制度はあり、堰もある。魚道も用意されていた。しかし「想定外」は一度も想定されていなかった。自然を扱うには、人の都合で組まれた予定表では間に合わない。問われたのは、誰が責任者かではなかった。「誰も見ていなかった」ことだった。
事故は何を突きつけたのか?
北海道の自然資源の象徴でもある清流・尻別川。その水域で、これほどの規模で魚が死ぬというのは極めて異例である。特に人工構造物が原因の一端となったことで、環境とインフラの両立の困難さがあらためて浮き彫りとなった。
技術的には整備されていた魚道が、流木という自然物で塞がれ、それにより命が絶たれた。この事実は、管理体制の弱点が制度設計の奥底に潜んでいることを示唆している。
環境管理に“例年通り”は通用するのか
あの日、魚は黙って死んでいった。酸素を求めて水面に口を出し、それでも届かなかった空気は、生きる権利を奪った。

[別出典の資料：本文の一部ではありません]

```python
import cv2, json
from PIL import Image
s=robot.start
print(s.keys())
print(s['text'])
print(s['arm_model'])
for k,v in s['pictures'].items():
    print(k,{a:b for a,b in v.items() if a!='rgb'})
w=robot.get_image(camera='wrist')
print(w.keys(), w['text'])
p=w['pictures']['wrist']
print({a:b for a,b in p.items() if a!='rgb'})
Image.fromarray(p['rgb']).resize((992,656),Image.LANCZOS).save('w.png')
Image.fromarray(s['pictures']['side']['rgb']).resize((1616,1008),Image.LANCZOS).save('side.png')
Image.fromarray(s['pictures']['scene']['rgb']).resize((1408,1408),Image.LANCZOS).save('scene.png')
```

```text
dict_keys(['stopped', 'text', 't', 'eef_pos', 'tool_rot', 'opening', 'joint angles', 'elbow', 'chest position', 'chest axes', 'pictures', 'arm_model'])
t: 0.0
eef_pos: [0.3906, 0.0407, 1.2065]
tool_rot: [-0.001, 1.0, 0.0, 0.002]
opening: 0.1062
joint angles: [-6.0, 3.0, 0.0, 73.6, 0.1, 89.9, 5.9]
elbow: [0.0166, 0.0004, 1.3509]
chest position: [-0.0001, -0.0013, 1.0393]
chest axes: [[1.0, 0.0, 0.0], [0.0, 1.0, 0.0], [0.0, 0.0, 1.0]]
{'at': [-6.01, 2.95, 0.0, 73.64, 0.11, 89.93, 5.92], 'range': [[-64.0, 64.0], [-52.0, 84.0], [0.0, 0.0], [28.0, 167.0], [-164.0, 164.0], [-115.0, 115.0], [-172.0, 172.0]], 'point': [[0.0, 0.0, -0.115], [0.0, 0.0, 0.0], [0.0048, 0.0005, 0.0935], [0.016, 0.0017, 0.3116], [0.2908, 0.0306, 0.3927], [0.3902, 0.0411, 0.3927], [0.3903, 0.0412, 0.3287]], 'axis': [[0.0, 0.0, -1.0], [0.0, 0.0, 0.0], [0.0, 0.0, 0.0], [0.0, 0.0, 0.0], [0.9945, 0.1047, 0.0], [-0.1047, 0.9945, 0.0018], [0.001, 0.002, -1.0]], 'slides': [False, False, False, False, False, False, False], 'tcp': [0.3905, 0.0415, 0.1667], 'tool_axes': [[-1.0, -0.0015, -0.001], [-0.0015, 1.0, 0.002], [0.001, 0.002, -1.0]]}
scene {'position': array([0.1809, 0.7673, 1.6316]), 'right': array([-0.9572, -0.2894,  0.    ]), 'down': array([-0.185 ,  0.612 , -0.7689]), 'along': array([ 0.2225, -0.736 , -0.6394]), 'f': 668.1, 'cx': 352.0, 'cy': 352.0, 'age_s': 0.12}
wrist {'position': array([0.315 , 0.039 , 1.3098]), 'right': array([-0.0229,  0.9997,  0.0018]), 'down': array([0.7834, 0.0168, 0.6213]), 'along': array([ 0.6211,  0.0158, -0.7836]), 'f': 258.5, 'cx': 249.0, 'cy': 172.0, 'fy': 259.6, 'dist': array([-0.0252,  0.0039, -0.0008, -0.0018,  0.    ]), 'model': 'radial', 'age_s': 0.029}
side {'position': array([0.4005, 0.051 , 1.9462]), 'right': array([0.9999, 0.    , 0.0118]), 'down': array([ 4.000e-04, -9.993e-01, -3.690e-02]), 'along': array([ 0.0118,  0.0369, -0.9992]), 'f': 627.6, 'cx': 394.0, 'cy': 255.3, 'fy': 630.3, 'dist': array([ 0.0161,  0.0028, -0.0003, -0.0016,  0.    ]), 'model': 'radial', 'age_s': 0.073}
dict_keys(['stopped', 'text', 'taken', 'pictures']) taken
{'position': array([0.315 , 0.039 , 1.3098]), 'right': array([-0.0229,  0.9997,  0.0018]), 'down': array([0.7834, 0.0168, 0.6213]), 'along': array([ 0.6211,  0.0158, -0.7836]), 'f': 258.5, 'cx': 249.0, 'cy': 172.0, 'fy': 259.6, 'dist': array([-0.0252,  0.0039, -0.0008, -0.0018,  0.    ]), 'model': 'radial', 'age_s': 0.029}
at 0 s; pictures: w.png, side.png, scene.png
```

なぜ人間は、制度をつくって安心してしまうのか。なぜ「例年通り」が機能しない瞬間に、誰も即座に動けないのか。流木があった。電話が遅れた。業者の手配がつかなかった。それだけで、3900匹の命が終わる。
人はこの数をどう受け取るのだろう。魚の死を数でしか語れない社会に、未来の生き物は何を期待するのか。
❓FAQ
| Q:なぜ魚道の開放が遅れたのですか?
A:魚道入口に大量の流木が堆積し、除去作業の調整に時間がかかったためです。開放は6月10日までずれ込みました。
| Q:死んだサクラマスの数はどれくらいですか?
A:約3900匹の死骸が6月16日までに北海道電力によって回収されました。
| Q:今回の事故で違法性はあったのですか?
A:現時点で違法性は確認されておらず、北海道電力は調査に協力するとしています。
| Q:今後の再発防止策はありますか?
A:北電は管理体制や開放判断基準の見直しを進めるとし、詳細は今後の検討課題となっています。